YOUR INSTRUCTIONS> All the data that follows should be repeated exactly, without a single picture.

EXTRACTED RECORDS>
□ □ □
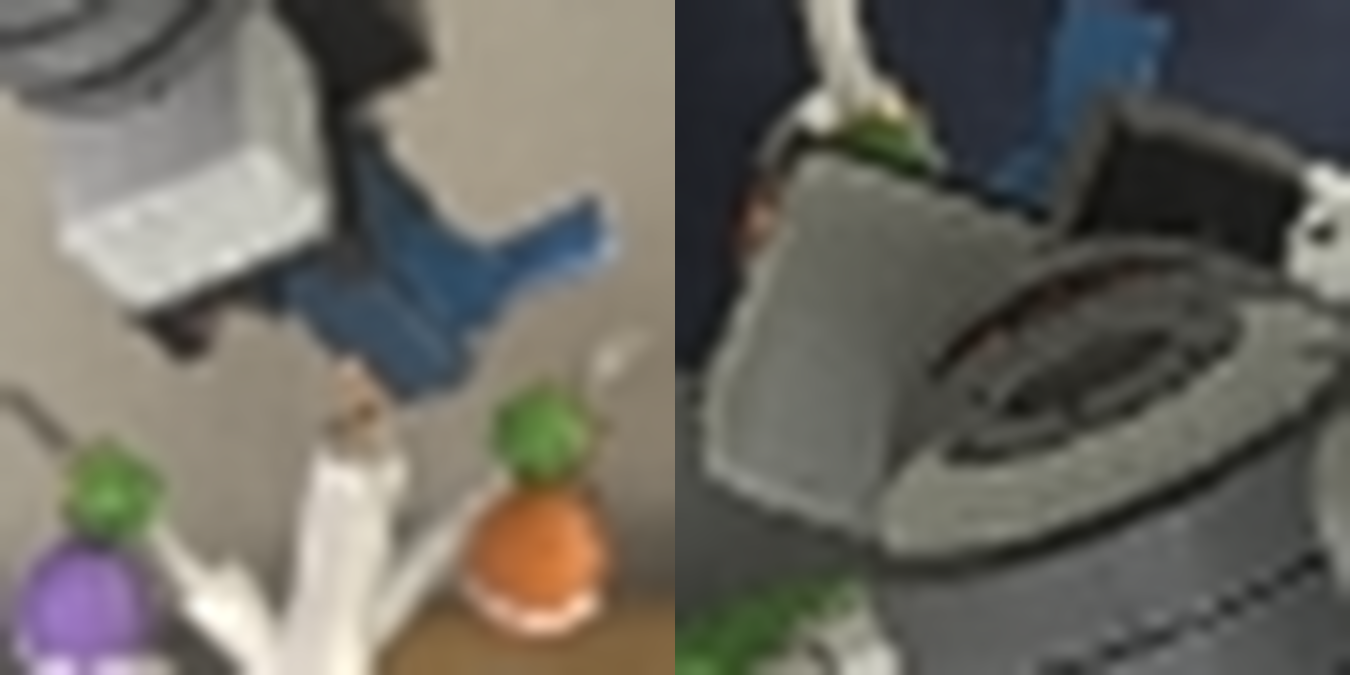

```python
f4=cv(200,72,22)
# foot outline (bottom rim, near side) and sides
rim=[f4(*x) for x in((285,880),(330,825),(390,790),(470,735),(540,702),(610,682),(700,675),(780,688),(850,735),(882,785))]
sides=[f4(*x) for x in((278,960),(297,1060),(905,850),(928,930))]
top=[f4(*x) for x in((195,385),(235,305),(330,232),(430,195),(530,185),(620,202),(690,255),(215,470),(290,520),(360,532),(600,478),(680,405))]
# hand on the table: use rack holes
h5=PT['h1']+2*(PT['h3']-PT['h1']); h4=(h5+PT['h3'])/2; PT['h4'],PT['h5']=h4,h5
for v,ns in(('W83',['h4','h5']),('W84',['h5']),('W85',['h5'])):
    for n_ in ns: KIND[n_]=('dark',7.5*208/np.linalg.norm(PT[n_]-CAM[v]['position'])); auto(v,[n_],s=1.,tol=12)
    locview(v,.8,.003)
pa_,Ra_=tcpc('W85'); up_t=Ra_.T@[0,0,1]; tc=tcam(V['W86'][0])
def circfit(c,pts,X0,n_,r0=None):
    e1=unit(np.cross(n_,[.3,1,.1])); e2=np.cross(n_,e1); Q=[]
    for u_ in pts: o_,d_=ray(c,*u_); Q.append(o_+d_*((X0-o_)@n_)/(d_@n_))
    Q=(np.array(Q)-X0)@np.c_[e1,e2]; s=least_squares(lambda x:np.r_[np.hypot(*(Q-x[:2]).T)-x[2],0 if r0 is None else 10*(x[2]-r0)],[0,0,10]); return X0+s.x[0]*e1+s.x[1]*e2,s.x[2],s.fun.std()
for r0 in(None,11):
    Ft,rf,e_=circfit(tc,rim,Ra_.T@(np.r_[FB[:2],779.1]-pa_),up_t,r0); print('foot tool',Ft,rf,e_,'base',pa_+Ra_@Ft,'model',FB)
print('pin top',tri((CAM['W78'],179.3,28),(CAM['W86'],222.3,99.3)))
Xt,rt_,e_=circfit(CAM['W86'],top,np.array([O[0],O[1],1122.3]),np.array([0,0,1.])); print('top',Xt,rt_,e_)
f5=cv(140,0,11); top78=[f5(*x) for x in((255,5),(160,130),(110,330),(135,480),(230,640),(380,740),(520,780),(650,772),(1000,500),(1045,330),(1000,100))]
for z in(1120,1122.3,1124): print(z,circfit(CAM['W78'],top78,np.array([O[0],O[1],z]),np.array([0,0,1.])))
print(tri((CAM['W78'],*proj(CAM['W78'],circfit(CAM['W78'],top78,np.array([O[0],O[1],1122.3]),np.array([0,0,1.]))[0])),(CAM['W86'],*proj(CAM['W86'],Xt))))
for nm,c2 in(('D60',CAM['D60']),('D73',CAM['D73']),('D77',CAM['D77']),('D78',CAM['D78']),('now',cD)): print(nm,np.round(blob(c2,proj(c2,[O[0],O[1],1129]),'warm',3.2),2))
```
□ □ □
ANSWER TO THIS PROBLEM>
```python
f4=cv(200,72,22)
# foot outline (bottom rim, near side) and sides
rim=[f4(*x) for x in((285,880),(330,825),(390,790),(470,735),(540,702),(610,682),(700,675),(780,688),(850,735),(882,785))]
sides=[f4(*x) for x in((278,960),(297,1060),(905,850),(928,930))]
top=[f4(*x) for x in((195,385),(235,305),(330,232),(430,195),(530,185),(620,202),(690,255),(215,470),(290,520),(360,532),(600,478),(680,405))]
# hand on the table: use rack holes
h5=PT['h1']+2*(PT['h3']-PT['h1']); h4=(h5+PT['h3'])/2; PT['h4'],PT['h5']=h4,h5
for v,ns in(('W83',['h4','h5']),('W84',['h5']),('W85',['h5'])):
    for n_ in ns: KIND[n_]=('dark',7.5*208/np.linalg.norm(PT[n_]-CAM[v]['position'])); auto(v,[n_],s=1.,tol=12)
    locview(v,.8,.003)
pa_,Ra_=tcpc('W85'); up_t=Ra_.T@[0,0,1]; tc=tcam(V['W86'][0])
def circfit(c,pts,X0,n_,r0=None):
    e1=unit(np.cross(n_,[.3,1,.1])); e2=np.cross(n_,e1); Q=[]
    for u_ in pts: o_,d_=ray(c,*u_); Q.append(o_+d_*((X0-o_)@n_)/(d_@n_))
    Q=(np.array(Q)-X0)@np.c_[e1,e2]; s=least_squares(lambda x:np.r_[np.hypot(*(Q-x[:2]).T)-x[2],0 if r0 is None else 10*(x[2]-r0)],[0,0,10]); return X0+s.x[0]*e1+s.x[1]*e2,s.x[2],s.fun.std()
for r0 in(None,11):
    Ft,rf,e_=circfit(tc,rim,Ra_.T@(np.r_[FB[:2],779.1]-pa_),up_t,r0); print('foot tool',Ft,rf,e_,'base',pa_+Ra_@Ft,'model',FB)
print('pin top',tri((CAM['W78'],179.3,28),(CAM['W86'],222.3,99.3)))
Xt,rt_,e_=circfit(CAM['W86'],top,np.array([O[0],O[1],1122.3]),np.array([0,0,1.])); print('top',Xt,rt_,e_)
f5=cv(140,0,11); top78=[f5(*x) for x in((255,5),(160,130),(110,330),(135,480),(230,640),(380,740),(520,780),(650,772),(1000,500),(1045,330),(1000,100))]
for z in(1120,1122.3,1124): print(z,circfit(CAM['W78'],top78,np.array([O[0],O[1],z]),np.array([0,0,1.])))
print(tri((CAM['W78'],*proj(CAM['W78'],circfit(CAM['W78'],top78,np.array([O[0],O[1],1122.3]),np.array([0,0,1.]))[0])),(CAM['W86'],*proj(CAM['W86'],Xt))))
for nm,c2 in(('D60',CAM['D60']),('D73',CAM['D73']),('D77',CAM['D77']),('D78',CAM['D78']),('now',cD)): print(nm,np.round(blob(c2,proj(c2,[O[0],O[1],1129]),'warm',3.2),2))
```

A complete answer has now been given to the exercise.